Meu Caro Antonio,
Acabei de ler um artigo no jornal em que o autor dizia :
"O futuro é um porto distante para quem navega um dia de cada vez"
Foi inevitável lembrar de nossas conversas sobre o tempo, a vida, o amor, o que passa e o que fica, a necessidade de uma certa previsibilidade, a incapacidade de lidar com o inesperado - esse vilão à espreita a cada segundo de nossas vidas - mudando, desfazendo, criando, desorganizando, trazendo significados, revolucionando.
Lembrei do seu ar filosófico-professoral ao dizer que eu pensava demais, esperava demais, me preocupava demais e sofria demais; que era preciso viver um dia de cada vez.
Eu sou demasiada mesmo : tão demasiada que às vezes tenho a sensação que passei do ponto e do porto.
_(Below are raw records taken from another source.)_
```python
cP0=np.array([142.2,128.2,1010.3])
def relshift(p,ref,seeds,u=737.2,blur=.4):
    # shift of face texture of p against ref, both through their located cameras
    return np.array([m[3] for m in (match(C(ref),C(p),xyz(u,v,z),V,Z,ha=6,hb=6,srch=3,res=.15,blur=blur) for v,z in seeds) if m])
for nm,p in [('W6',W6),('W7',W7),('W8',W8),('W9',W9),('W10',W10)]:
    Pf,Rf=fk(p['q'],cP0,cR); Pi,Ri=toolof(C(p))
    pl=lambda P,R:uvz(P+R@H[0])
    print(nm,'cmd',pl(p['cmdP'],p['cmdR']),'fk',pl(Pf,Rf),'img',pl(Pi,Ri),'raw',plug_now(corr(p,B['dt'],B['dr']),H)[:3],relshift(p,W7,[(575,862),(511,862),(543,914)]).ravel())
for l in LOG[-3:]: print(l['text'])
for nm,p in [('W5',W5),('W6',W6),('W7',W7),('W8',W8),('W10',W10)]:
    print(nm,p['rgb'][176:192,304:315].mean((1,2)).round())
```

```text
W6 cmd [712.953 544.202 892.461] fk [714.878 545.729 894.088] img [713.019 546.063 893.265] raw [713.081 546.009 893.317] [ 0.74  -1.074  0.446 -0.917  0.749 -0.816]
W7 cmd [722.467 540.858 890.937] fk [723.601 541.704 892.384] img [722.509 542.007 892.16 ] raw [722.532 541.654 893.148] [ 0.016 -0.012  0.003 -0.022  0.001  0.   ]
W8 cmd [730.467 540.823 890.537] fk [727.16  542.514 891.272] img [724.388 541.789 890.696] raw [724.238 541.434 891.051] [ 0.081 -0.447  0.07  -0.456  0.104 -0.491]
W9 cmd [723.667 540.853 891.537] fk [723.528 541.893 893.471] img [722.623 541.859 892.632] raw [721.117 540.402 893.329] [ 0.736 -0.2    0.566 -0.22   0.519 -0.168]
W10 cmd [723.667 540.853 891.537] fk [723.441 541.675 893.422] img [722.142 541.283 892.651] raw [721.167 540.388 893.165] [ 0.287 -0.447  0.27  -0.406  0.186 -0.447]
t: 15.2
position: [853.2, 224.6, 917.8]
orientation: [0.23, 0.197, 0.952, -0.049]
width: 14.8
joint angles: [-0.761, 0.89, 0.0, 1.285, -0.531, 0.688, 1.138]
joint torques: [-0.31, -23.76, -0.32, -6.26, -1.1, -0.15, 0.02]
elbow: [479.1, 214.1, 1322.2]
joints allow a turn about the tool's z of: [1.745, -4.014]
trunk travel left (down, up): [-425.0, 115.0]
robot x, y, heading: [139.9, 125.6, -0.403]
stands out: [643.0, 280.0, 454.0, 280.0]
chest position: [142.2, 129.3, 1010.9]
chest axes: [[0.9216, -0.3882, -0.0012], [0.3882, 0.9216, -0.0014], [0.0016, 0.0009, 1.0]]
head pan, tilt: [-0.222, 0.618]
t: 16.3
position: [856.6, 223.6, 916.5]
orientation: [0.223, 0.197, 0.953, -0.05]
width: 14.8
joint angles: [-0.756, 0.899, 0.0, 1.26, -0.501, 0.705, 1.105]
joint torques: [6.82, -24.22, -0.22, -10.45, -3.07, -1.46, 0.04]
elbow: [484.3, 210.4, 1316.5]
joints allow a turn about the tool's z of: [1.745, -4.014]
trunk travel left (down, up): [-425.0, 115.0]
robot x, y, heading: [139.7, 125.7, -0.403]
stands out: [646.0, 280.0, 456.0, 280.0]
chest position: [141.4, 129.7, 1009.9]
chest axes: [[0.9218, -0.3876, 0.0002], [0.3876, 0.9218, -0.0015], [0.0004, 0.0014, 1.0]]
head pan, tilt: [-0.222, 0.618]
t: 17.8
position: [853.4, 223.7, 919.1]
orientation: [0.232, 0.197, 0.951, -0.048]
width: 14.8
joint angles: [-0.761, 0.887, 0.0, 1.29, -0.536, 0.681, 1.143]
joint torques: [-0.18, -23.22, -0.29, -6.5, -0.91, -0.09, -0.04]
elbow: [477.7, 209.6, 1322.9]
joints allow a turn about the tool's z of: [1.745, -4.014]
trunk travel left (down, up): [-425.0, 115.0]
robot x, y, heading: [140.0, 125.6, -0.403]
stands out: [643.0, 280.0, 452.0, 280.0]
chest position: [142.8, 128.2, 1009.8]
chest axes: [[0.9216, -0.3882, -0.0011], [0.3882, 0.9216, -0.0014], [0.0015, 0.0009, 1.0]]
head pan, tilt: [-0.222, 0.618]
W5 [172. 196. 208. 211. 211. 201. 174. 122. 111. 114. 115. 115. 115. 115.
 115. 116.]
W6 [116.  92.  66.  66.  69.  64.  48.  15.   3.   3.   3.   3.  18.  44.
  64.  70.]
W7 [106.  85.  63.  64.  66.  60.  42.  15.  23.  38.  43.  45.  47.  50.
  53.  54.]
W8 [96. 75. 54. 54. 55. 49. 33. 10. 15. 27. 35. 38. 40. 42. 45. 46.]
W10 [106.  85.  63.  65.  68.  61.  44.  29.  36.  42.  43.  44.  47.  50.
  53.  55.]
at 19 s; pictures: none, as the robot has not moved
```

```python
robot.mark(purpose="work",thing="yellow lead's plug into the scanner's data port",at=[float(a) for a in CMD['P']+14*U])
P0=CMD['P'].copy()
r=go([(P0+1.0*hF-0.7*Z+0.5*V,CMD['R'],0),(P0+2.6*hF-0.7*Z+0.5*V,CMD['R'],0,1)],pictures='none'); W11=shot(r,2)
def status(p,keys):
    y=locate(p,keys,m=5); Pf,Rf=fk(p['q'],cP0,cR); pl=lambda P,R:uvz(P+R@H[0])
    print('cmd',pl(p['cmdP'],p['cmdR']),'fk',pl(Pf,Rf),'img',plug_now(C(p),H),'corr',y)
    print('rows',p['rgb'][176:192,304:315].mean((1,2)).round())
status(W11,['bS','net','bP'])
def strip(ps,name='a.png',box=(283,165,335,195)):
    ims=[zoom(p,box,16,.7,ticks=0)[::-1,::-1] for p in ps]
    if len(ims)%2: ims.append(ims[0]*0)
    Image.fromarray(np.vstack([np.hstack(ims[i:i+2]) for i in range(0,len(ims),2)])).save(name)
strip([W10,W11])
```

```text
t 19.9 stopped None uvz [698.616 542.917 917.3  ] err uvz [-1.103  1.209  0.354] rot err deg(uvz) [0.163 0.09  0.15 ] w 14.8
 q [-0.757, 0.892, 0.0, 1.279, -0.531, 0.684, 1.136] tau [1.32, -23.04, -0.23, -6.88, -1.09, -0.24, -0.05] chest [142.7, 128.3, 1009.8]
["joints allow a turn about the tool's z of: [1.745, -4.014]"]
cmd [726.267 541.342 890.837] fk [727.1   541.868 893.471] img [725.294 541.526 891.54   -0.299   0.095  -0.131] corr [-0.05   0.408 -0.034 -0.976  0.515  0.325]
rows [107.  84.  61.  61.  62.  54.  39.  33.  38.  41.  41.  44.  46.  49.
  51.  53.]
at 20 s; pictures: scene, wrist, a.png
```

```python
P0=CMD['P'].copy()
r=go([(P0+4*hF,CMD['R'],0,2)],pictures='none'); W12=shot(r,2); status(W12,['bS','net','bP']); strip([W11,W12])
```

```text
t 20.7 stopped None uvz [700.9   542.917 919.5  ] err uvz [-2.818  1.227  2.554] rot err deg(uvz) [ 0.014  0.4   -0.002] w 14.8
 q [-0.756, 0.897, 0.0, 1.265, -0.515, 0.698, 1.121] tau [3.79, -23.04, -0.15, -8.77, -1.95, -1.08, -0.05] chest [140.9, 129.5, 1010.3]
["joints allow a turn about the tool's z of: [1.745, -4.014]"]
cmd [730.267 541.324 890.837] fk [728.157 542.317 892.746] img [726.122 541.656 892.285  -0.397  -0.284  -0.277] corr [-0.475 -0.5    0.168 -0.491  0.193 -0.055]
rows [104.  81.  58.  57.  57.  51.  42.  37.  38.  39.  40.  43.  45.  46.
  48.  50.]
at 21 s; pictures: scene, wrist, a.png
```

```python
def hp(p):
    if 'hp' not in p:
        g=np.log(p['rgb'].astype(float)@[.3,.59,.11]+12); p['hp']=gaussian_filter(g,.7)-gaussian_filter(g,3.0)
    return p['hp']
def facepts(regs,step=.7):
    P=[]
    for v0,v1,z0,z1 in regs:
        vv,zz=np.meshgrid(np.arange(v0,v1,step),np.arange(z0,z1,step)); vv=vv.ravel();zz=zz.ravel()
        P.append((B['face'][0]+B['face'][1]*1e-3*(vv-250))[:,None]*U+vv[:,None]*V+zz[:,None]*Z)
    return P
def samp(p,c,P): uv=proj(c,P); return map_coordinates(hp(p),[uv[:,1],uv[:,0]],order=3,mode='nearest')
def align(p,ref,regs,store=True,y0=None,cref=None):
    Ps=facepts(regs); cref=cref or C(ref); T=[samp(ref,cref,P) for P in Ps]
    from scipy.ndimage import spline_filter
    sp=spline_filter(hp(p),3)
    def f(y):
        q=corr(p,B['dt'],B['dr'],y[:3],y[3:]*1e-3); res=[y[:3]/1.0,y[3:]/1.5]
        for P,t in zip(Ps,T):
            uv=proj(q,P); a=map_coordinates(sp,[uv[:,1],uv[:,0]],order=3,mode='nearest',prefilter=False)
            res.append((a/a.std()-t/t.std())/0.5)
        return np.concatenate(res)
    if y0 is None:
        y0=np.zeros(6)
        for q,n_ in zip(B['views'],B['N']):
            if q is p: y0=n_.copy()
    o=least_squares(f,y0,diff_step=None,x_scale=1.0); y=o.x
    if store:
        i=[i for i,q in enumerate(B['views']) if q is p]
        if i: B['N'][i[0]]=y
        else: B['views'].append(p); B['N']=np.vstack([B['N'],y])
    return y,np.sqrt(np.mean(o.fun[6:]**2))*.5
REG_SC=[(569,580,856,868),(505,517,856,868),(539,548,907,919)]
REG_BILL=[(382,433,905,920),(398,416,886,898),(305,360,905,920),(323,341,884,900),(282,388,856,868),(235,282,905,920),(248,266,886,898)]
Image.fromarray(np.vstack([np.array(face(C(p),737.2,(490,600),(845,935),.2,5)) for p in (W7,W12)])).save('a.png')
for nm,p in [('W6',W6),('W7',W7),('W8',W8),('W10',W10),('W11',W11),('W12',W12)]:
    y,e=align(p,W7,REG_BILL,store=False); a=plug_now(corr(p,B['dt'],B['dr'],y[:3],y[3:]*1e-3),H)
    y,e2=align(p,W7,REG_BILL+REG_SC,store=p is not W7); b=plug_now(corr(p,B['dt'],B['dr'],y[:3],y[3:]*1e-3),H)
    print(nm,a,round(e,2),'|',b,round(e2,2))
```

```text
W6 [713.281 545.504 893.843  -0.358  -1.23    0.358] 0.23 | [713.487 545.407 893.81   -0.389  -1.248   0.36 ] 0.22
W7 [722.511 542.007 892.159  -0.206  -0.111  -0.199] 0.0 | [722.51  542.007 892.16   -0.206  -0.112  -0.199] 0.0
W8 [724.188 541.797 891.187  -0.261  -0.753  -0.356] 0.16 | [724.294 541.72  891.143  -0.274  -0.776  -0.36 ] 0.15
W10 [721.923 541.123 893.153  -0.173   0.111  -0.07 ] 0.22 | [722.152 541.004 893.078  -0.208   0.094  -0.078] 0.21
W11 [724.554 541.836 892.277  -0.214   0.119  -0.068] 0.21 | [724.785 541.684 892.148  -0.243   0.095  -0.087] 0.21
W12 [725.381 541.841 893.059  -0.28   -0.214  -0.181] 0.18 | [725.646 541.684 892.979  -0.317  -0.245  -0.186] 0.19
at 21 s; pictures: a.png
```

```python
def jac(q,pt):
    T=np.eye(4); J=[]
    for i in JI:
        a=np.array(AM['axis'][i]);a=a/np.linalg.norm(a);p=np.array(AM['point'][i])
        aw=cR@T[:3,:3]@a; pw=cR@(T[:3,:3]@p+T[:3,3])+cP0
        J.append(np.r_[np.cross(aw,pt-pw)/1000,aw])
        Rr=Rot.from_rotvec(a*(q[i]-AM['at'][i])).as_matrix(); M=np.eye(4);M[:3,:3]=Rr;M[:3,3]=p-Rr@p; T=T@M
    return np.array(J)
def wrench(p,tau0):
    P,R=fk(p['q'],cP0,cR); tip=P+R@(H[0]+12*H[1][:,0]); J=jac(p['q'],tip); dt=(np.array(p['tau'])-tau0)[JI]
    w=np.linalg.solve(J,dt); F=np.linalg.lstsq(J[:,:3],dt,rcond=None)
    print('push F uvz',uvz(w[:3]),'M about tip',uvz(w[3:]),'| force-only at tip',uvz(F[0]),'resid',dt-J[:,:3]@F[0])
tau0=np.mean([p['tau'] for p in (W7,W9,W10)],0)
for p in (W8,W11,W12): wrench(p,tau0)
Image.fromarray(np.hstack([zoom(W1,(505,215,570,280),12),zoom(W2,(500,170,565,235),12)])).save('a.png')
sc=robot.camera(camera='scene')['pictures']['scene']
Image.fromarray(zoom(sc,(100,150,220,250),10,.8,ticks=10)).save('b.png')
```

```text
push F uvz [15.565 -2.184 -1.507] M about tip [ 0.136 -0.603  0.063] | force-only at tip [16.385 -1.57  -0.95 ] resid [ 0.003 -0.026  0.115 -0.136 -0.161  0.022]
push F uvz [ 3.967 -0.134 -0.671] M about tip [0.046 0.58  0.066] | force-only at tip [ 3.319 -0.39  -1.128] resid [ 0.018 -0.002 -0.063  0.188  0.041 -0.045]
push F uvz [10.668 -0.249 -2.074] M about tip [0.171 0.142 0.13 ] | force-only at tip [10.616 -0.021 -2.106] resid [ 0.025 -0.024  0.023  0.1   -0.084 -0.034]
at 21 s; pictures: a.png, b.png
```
Tenho lido cada vez mais. Descubro nos livros um mundo onde as surpresas causam danos controlados ou pequenas alegrias passageiras que tem um efeito anestésico.
Alguns livros provocam um emaranhado de emoções, consciências em fuga e momentos onde em alguns flashes me encontro nos personagens: ora por identificação,ora por crítica, ora por pura inveja.
Os livros são um meio de escapar das necessidades imediatas que os anseios produzem, do contínuo desejo de construir um futuro.
Lembro da minha idéia de futuro na infância:
"Casinha com chaminé, jardim com cerca branca, um trabalho que gostasse, um amor que bastasse."
Tenho a cerca! Não é branca...mas nela existe um portão, que se abre todo dia para que eu saia e construa o resto que precisa ser construído. Confesso que às vezes acredito que há pouco a ser construído, mas saio assim mesmo, senão viro um caracol.
A chaminé dispensei, há cinzas suficientes pelo caminho.
Quanto ao amor que bastasse, continuo brigando com a esperança de encontrá-lo mas a possibilidade continua trazendo algum alento.